After a record-breaking Amazon Prime Day, the newest figures came out and the net worth of Amazon founder Jeff Bezos topped a whopping $150 billion. Of course, the internet went crazy (no surprise there) estimating how much money Bezos was making per day, per hour, per minute and per second. (Money magazine did a calculation of Bezos’ staggering net growth from Jan. 1 to May 1 of this year and found that he made $275 million a day, which, when broken down, equals $11.5 million per hour, $191,000 per minute and $3,182 per second.)

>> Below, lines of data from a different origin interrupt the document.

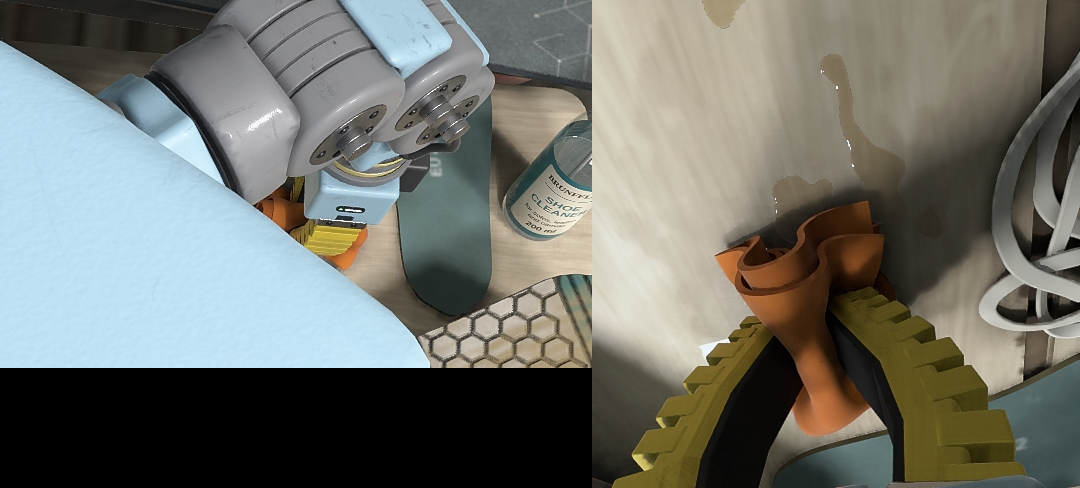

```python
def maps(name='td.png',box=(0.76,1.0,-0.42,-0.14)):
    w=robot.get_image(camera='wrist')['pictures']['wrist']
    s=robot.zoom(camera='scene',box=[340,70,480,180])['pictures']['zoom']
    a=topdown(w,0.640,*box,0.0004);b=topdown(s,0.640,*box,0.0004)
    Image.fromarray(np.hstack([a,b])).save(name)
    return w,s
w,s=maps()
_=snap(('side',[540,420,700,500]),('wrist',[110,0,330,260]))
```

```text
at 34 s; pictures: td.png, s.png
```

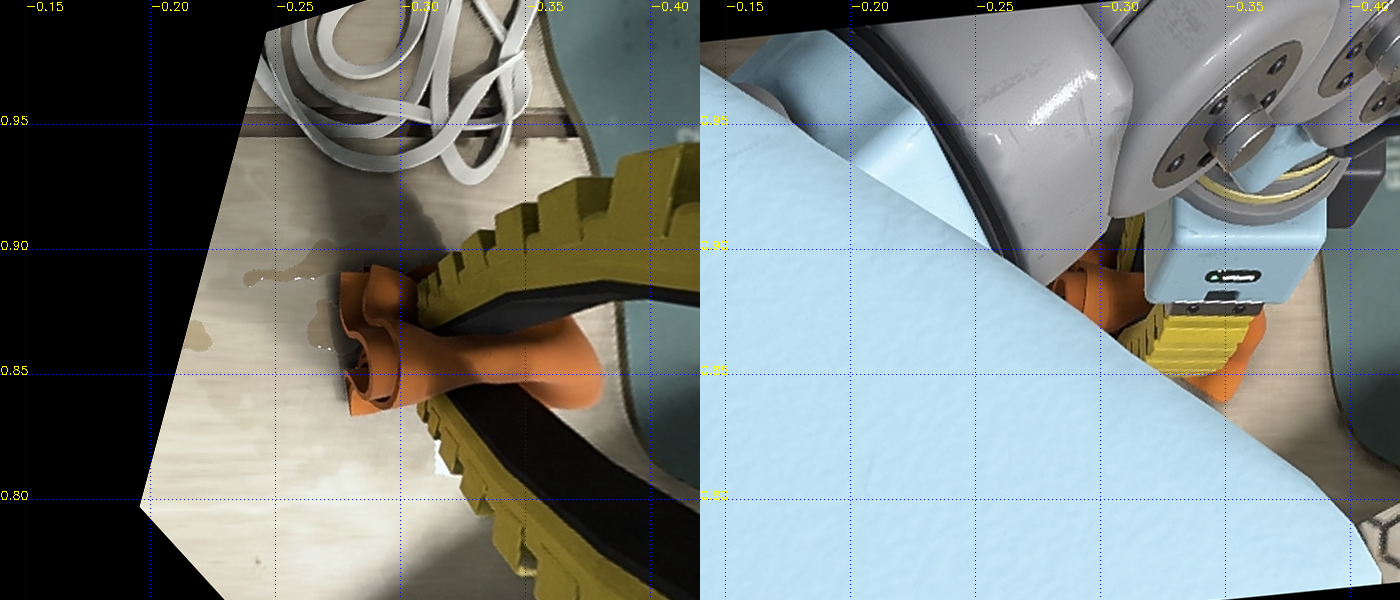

News of wealth of this proportion generally leads to mass daydreaming by the public. We all wonder what we might do, where we might go and what we might purchase with so much money at our disposal. It’s a fun game to play, no doubt, but it’s important in the midst of all the hysteria and hoopla surrounding the acquisition of physical wealth that we not lose sight of the deeper, truer wealth that remains accessible to all of us and the dangers that surround the unchecked pursuit of money.
Ben Zoma famously taught that the Torah’s definition of wealth is far different from the world’s. “Who is rich?” he asked, “One who is happy with his lot” (Pirkei Avot 4:1). True wealth, Ben Zoma taught, is not measured by how much one possesses but by how little one lacks. Someone who has attained his goal and wants for nothing is the truly wealthy individual. Whereas the individual flush with cash and possessions who nevertheless craves more and more never finds that peace of mind he so desperately seeks.
Such an individual never ceases imagining that the next new and exciting acquisition will finally provide him with that much-sought-after, illusive inner serenity. And all for naught. Ironically, it is the unending pursuit of money and the feelings of dissatisfaction with one’s current standing that often accompany the pursuit of money that causes a man to be poor by Torah standards.
How do we become the types of people who become happy with our lot? The commentaries (Chasam Sofer, Chofetz Chaim and others) suggest that the answer to that question lies in the unusual wording of the mishnah itself. For instead of utilizing the common phrasing “One who is happy with what he has,” the mishnah adopts the distinct phrase “One who is happy with his lot.” And a “lot” implies that the happiness referenced herein stems specifically from the knowledge that all that one has is allotted by the Almighty for a specific function and purpose in this world: your one-of-a-kind purpose in this world.
So, whether one has vast wealth or far less than one’s neighbors, our collective happiness depends on recognizing God’s fingerprints on our wallets and trusting that we have exactly that which we need to fulfill our purpose on this Earth. Any happiness-depriving jealousy of others would be deeply inconsistent with such a spiritual vision.
On the flip side, King Solomon warns of the intoxicating nature of money and our endless and fruitless pursuit of it: “Whoever loves silver will not be sated with silver, and he who loves a multitude without increase — this too is vanity” (Kohelet 5:9). The Sages similarly recounted, “No one leaves this world with even half of his desires fulfilled. One who has one hundred wants two hundred. If he has two hundred he desires four hundred” (Kohelet Rabba 1:34).
As for an insight into the deep-seated makings of mankind’s unquenchable thirst for money, Rabbi Samson Raphael Hirsch Zt’’l (1808-1888) offers this following profound commentary on Pirkei Avot 4:1:
“Striving after money, the means for pleasure, has no limit; for though money in itself does not give pleasure, it makes possible all future enjoyment. Therefore, the lust for money can never be satisfied.”
The physical pleasures of this world all have a satiation point. Eat enough food and drink enough drink, and your stomach is full. One’s hunger pangs subside, and there’s hardly room inside for more. So it is with other earthly pleasures. A hunger for pleasure wells within, yearning to be quenched, and once satisfied goes silent again — or at least for a short while.
Money is different. It offers no direct physical pleasure and therefore has no satiation point. Money rather represents the capital for all future pleasures to come. And just as the possibilities for man’s future are limitless, so too is his drive to acquire the medium (money) that will help finance those prospects.
As far as Judaism is concerned, wealth is not to be disparaged. On the contrary, money in the right hands can serve as a powerful force for good in this world. The world needs more individuals devoted to significant charitable giving as it does breadwinners committed to familial self-reliance. Money, however, must always remain in our eyes as a means to such larger sacred goals, never as an end in itself, a goal to achieve. After all, one can go mad laboring to score a goal on a target that never stops moving.